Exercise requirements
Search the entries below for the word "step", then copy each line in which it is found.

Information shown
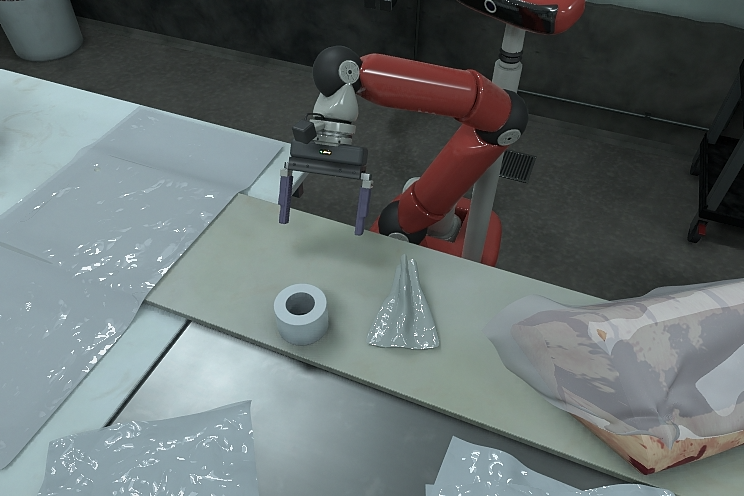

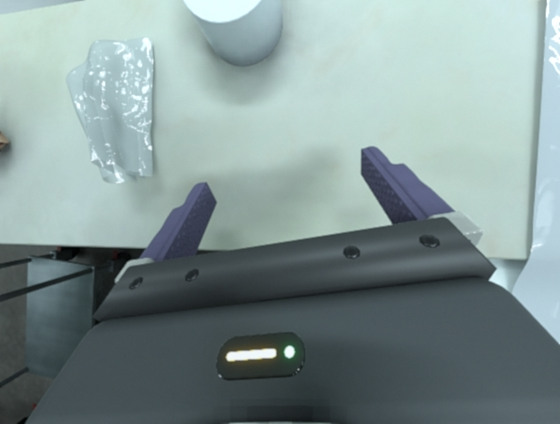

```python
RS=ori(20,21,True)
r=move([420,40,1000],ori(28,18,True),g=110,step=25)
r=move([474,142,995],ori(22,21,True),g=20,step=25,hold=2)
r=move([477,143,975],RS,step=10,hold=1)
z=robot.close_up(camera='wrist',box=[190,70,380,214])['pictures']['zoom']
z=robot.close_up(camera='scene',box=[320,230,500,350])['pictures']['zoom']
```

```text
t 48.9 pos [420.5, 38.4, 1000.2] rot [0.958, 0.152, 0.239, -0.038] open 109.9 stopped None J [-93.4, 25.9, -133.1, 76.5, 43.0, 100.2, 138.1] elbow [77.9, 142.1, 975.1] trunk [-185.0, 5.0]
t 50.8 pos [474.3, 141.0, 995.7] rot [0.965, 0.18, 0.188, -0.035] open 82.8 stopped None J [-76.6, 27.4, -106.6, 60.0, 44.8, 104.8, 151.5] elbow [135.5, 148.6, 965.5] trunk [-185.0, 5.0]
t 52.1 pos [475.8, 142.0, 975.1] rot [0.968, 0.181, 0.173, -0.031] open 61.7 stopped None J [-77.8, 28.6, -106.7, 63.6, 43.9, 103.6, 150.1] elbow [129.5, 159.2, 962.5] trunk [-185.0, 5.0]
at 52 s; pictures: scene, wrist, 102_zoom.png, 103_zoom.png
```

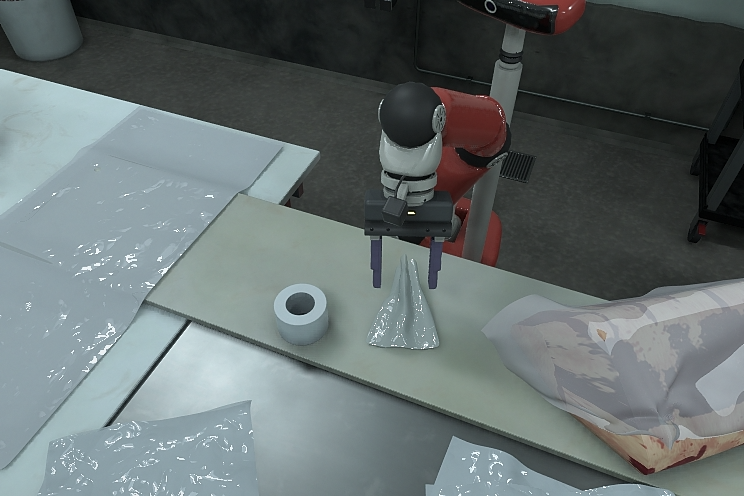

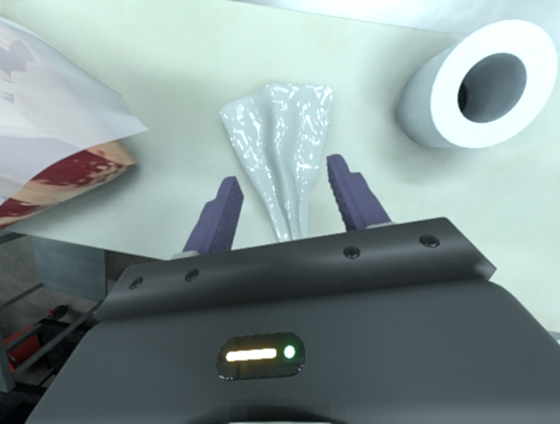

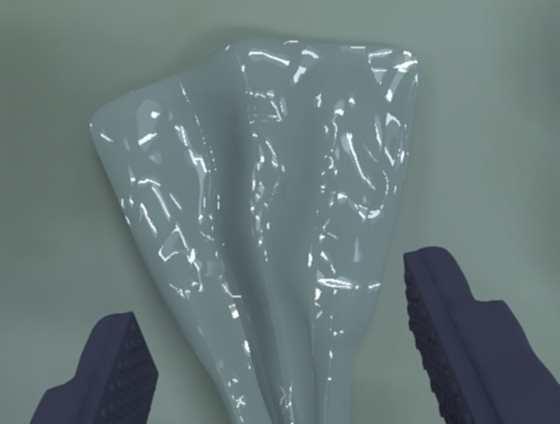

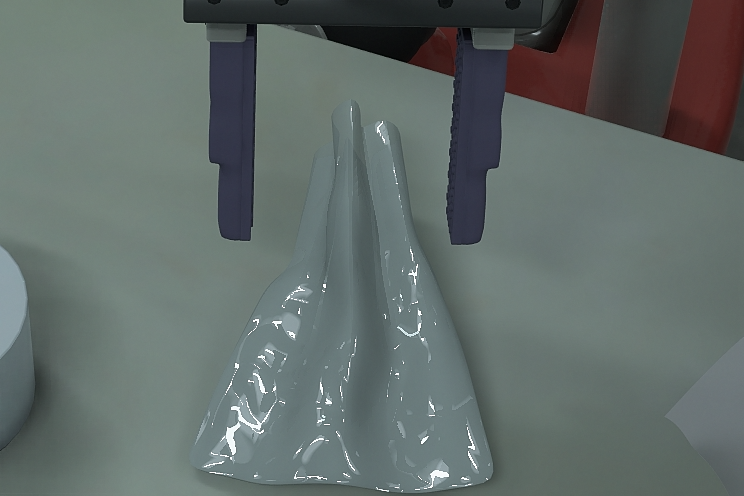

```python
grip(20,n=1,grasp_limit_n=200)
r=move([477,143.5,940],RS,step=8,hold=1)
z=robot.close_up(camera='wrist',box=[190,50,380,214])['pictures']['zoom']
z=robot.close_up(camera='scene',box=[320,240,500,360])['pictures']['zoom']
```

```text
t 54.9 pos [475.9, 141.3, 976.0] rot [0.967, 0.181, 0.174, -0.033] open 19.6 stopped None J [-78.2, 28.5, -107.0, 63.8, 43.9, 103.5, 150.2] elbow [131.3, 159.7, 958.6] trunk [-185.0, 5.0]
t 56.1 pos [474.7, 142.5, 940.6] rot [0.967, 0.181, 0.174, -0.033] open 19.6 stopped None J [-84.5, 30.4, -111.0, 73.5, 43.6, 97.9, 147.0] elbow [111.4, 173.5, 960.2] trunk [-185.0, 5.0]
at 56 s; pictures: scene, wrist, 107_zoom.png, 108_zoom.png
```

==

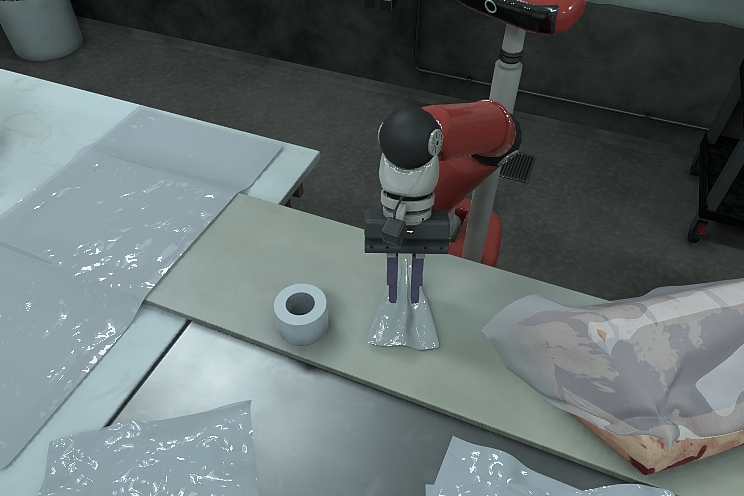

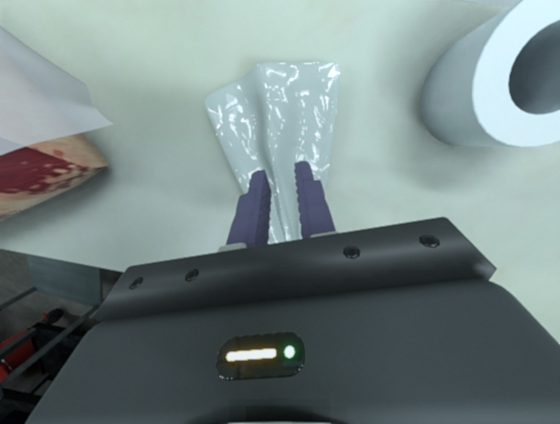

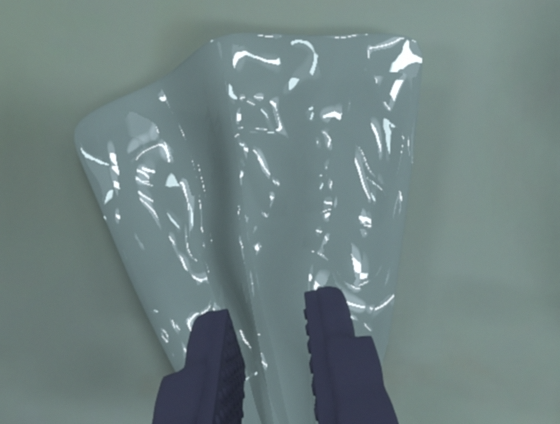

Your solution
r=move([420,40,1000],ori(28,18,True),g=110,step=25)
r=move([474,142,995],ori(22,21,True),g=20,step=25,hold=2)
r=move([477,143,975],RS,step=10,hold=1)
r=move([477,143.5,940],RS,step=8,hold=1)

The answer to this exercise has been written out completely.